Scene 33:灰の価値の発見
焚き火が静かにぱちぱちと鳴る。
その傍らで、放浪学者がいつものノートを取り出した。
炭のかけらでメモを取りながら、灰をつまんで目を細める。
放浪学者:「ふむ……この灰、ただの燃えカスではありませんね。」
エリザベート:「燃えカスって言い切られると、ちょっと切ないけど。」
学者:「いや、褒めてます。これは“魔力の余韻”です。
波動が安定している――つまり、火の記憶が残っている。」
クラウスが腕を組み、興味深そうに身を乗り出した。
クラウス:「火の記憶?」
学者:「はい。
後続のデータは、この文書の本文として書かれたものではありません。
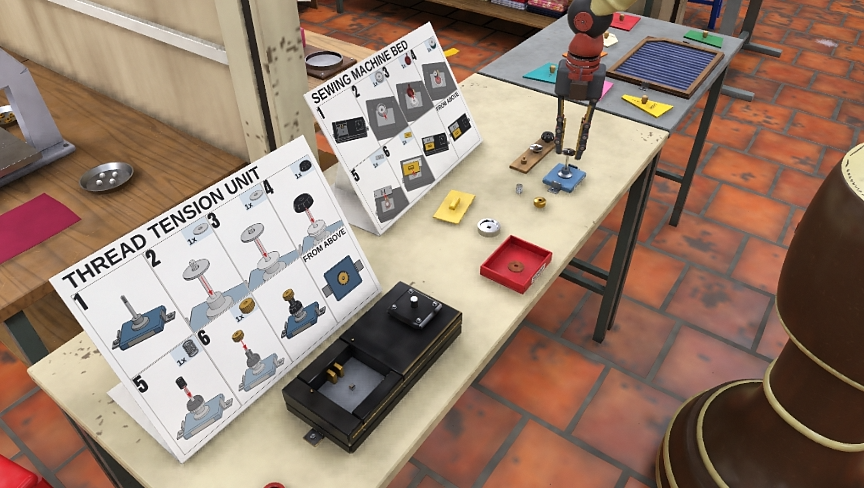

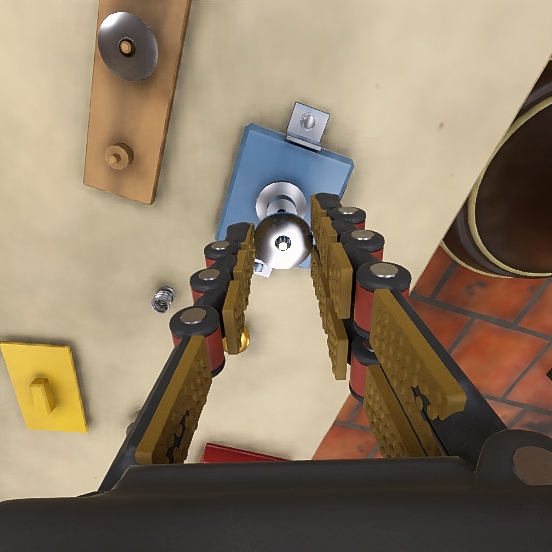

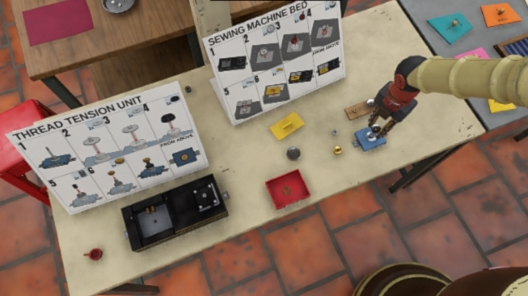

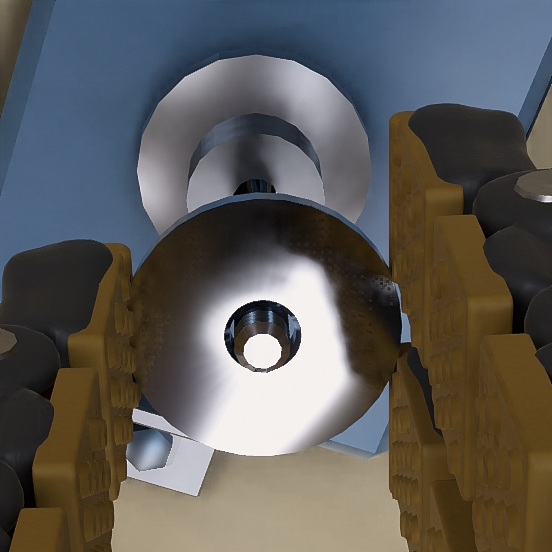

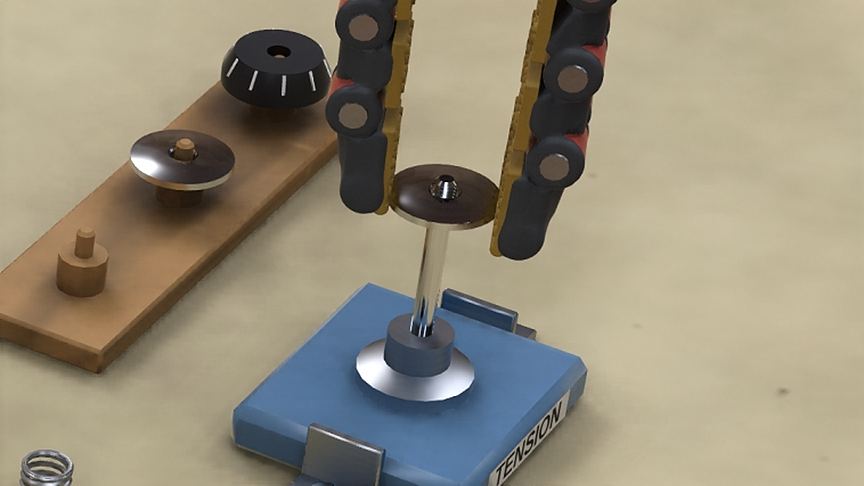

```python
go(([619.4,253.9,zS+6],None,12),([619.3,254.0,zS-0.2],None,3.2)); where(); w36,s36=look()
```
肥料に混ぜれば作物の発芽率が倍。
護符に塗り込めば魔除けの効果が出るでしょう。」
クラウス:「……商売になる。」
彼の声がわずかに低く響いた。
その一言に、護衛たちが一斉にうなずく。
王都商人の本能が、確かに反応していた。
だが――その瞬間。
ふわっ。
ウサギのマルシュが、灰の山に飛び込んだ。
もふもふの背中が灰を巻き上げ、光の粒が宙に舞う。
森の光と混ざり合い、まるで星屑のようにきらめいた。
エリザベート:「あー……また灰風呂してる。」
学者:「見事な“自然還元”ですね。」
クラウス:「……ちょ、待て、それは商品――」
灰はすでに風に乗り、森中へと散っていく。
花々がわずかに色を増し、木々の葉がやさしく震える。
まるで森そのものが、喜んでいるかのようだった。
エリザベート:「……ね? これ、森に返すのが正しいんですよ。」
クラウス:「……しかし、それでは利益が――」
エリザベート:「森はもう十分、稼いでますよ。」
クラウスは言葉を失った。
その瞳に、燃え残った焚き火の光が映る。
灰――燃え尽きたものの中に、
まだ温もりが残っている。
彼は初めて理解した。
焚き火の価値とは、燃やした後にも息づくものなのだと。
放浪学者:「つまり、“経済的には損、精神的には黒字”ですな。」
エリザベート:「最高の決算です。」
マルシュがもふっと跳ね、灰を最後のひとつまみ空へ飛ばす。
それは風に乗って、遠くまで光りながら消えていった。
――焚き火の灰。
そこに宿るのは、金貨では測れない“余熱”の価値だった。